A federal judge temporarily blocked border patrol Monday from removing barbed wire placed on the border by Texas state authorities.
The state sued the Biden administration last week over the government’s practice of cutting wire Republican Texas Gov. Greg Abbott instructed state authorities to place along the border in response to increased illegal crossings. In an 11-page order, U.S. District Court Judge Alina Moses, a George W. Bush appointee, temporarily blocked the Biden administration from “disassembling, degrading, [or] tampering with” the wire and set a hearing for Nov. 7 to consider the issue in greater depth.
For the moment, Moses said the only “harm” the court needed to consider is “the cost of the destruction of the Plaintiff’s property, which is the wire barrier.” (RELATED: Texas Sues Biden Admin For Cutting Border Wire Placed By State Officials)

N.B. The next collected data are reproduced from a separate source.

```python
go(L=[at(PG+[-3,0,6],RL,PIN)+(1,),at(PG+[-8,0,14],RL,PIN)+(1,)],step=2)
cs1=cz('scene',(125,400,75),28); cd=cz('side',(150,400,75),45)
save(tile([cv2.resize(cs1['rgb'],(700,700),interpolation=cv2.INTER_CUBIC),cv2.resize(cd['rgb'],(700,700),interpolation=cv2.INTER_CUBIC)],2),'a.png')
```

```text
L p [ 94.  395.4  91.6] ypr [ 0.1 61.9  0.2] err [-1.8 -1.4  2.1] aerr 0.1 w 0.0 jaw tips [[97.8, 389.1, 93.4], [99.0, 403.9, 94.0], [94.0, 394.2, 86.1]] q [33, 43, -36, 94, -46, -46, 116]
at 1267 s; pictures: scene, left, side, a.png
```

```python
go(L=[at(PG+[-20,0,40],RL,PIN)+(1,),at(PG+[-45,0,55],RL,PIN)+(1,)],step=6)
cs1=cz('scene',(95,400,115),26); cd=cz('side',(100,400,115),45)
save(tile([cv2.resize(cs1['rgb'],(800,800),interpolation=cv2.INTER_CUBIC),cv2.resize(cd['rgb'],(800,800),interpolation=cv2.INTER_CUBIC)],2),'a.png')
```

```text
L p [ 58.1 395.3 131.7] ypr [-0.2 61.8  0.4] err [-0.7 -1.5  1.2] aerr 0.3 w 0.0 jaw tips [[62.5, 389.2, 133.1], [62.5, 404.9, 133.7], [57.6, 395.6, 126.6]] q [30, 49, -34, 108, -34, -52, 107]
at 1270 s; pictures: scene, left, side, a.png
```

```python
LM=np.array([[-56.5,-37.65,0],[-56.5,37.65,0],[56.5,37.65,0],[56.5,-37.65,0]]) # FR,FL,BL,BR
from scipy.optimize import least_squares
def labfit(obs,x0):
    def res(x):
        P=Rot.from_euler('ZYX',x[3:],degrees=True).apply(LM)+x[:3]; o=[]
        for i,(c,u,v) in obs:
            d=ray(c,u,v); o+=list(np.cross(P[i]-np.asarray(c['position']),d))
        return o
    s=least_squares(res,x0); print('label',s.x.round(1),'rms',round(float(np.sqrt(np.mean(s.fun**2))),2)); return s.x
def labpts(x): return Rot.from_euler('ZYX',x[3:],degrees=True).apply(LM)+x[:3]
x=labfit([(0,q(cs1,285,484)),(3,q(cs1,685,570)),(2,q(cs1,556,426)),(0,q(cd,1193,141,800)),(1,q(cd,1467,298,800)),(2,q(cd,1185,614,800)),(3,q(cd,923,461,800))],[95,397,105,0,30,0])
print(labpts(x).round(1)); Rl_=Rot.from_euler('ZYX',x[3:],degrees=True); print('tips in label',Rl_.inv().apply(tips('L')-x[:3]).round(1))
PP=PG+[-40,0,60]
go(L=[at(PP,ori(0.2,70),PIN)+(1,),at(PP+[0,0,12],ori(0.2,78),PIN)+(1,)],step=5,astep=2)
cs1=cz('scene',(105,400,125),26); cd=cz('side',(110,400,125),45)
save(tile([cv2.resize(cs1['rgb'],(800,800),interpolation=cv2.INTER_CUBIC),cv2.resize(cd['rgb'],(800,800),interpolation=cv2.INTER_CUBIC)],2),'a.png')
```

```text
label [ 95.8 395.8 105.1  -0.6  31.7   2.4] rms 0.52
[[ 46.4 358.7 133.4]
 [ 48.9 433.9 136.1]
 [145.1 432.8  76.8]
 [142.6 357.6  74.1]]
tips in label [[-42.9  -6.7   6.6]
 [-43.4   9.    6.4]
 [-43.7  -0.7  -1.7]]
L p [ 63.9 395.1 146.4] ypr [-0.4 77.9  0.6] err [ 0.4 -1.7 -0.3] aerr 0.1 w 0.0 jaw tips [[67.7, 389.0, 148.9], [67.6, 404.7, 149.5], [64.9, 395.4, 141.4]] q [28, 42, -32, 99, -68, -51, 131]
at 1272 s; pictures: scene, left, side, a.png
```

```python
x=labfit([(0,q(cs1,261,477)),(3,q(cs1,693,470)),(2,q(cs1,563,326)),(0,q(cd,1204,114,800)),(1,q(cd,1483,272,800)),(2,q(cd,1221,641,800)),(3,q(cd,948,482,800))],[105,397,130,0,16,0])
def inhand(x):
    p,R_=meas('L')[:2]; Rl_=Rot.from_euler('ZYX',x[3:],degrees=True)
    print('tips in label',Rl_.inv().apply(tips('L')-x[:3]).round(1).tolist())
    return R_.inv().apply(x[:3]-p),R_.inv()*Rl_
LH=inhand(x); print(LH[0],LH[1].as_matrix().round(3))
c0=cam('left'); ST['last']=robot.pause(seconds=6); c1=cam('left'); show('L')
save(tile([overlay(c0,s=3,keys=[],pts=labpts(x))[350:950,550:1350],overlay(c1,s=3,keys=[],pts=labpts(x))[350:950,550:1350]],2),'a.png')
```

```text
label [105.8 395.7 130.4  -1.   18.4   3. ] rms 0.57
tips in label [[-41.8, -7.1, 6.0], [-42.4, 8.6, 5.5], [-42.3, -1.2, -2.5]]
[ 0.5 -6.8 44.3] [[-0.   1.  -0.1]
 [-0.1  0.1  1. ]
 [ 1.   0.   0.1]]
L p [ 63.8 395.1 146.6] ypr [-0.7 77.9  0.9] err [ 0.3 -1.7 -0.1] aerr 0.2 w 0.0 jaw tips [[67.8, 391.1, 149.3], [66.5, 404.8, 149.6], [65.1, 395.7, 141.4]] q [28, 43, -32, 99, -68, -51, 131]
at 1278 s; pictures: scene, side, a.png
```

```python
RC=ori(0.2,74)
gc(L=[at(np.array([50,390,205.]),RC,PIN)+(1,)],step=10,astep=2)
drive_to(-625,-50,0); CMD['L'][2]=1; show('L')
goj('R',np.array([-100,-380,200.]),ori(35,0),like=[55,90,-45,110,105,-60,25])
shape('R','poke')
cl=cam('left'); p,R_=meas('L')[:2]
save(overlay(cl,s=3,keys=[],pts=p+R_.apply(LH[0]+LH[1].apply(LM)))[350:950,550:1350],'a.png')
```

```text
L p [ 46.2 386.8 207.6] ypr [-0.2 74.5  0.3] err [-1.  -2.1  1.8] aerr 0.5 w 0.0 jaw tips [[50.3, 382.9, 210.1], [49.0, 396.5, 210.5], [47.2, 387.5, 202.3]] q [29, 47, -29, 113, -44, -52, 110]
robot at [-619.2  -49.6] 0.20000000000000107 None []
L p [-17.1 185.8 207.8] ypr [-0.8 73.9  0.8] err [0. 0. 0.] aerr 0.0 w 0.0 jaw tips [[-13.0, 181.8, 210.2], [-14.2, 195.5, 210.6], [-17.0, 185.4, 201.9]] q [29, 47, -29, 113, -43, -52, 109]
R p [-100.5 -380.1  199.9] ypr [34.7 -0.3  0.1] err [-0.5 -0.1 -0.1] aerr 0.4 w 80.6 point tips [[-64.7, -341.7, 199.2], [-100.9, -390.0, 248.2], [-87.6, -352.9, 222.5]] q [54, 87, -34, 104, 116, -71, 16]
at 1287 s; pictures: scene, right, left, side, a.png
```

🚨🚨 BREAKING NEWS – Federal judge issues emergency Temporary Restraining Order against #BidenAdministration prohibiting @DHSgov @CBP from “disassembling, degrading, tampering with” #Texas concertina wire barriers. @TPPF is co-counsel with @TXAG on behalf of the State of Texas https://t.co/2sdlvF3PtW pic.twitter.com/SD6Zp1cvCh
— Robert Henneke (@robhenneke) October 30, 2023
“The Court is mindful, however, that the Defendants enacted an extensive scheme, which includes immigration enforcement and the interdiction of migrants,” the judge wrote. “The question then becomes how much ‘harm’ should a state bear if the Defendants are unable to meet their obligations of securing the border and controlling the flow of migrants into the country.”
The Nov. 7 hearing to consider a preliminary injunction will deal with “the intersection of: the private property rights of the persons consenting to the placement of the concertina wire on their land, the Plaintiff’s right to assist private property owners and avoid costs to the Plaintiff; and the Defendants’ responsibilities over national security and border security, and its powers to effectuate its duties, up to and including the destruction of private or state property,” Moses wrote.
The temporary order expires Nov. 13, unless the court chooses to extend it, according to the ruling. It includes an exception allowing border patrol to “move or cut the concertina wire to aid individuals in medical distress.”